= Outre-Mer =

Book by Henry Wadsworth Longfellow

Outre-Mer: A Pilgrimage Beyond the Sea is a prose collection by American poet Henry Wadsworth Longfellow. It was the first major work by Longfellow and it was inspired by his travels in Europe as a young man. The term "outre-mer" is French for "overseas".

==Overview==
In preparation for his employment as a professor of language at his alma mater Bowdoin College, Longfellow traveled to Europe. His stay there may have inspired Outre-Mer. It is his first published literary work after previously publishing academic texts.
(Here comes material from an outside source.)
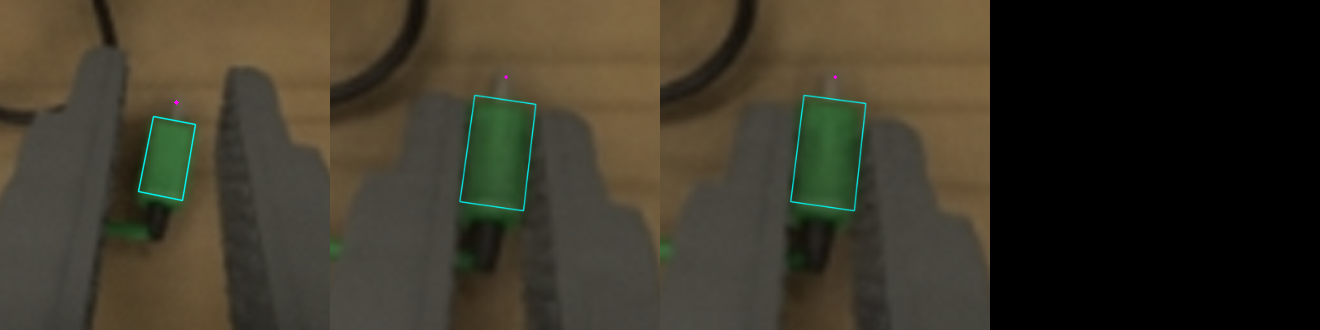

After Longfellow received a professorship at Harvard College, he rented a room in Cambridge, Massachusetts from Elizabeth Craigie, the widow of Andrew Craigie, who had been the first Apothecary General of the United States, in the summer of 1837. Assuming the young-looking Longfellow was a student at neighboring Harvard, Mrs. Craigie refused to board him. Longfellow convinced her that he was a faculty member, and pointed out that he was the author of Outre-Mer, which she had a copy of. The Craigie House is now the Longfellow House–Washington's Headquarters National Historic Site. When Longfellow first met his wife-to-be Fanny Appleton, she was traveling in Switzerland in 1836 with her family, including her father the industrialist Nathan Appleton. After meeting Longfellow, she wrote in her journal that she hoped he would not "pop in on us" though, she admitted "I did like his Outre-Mer".

==Publication history and reception==
Longfellow, who was experimenting with prose writings, published the first parts of Outre-Mer in pamphlet form in the 1830s. Harper & Brothers published the completed work in two volumes in 1835 without the author's name. Longfellow traveled to Europe shortly afterward, and while in London had an English edition printed, credited only by "An American".

The book was not particularly successful. The indifferent reception, as well as his duties as a Harvard professor, prevented Longfellow from producing significant literary works until 1838, with his poem "A Psalm of Life" and his novel Hyperion. However, Longfellow's former Bowdoin College classmate Nathaniel Hawthorne enjoyed the work so much that it inspired him to rekindle their acquaintanceship. Hawthorne also offered Longfellow a copy of his recently published Twice-Told Tales.

Longfellow would later work with publishers Ticknor and Fields in Boston, which reissued Outre-Mer and most of his other early writings in the 1850s.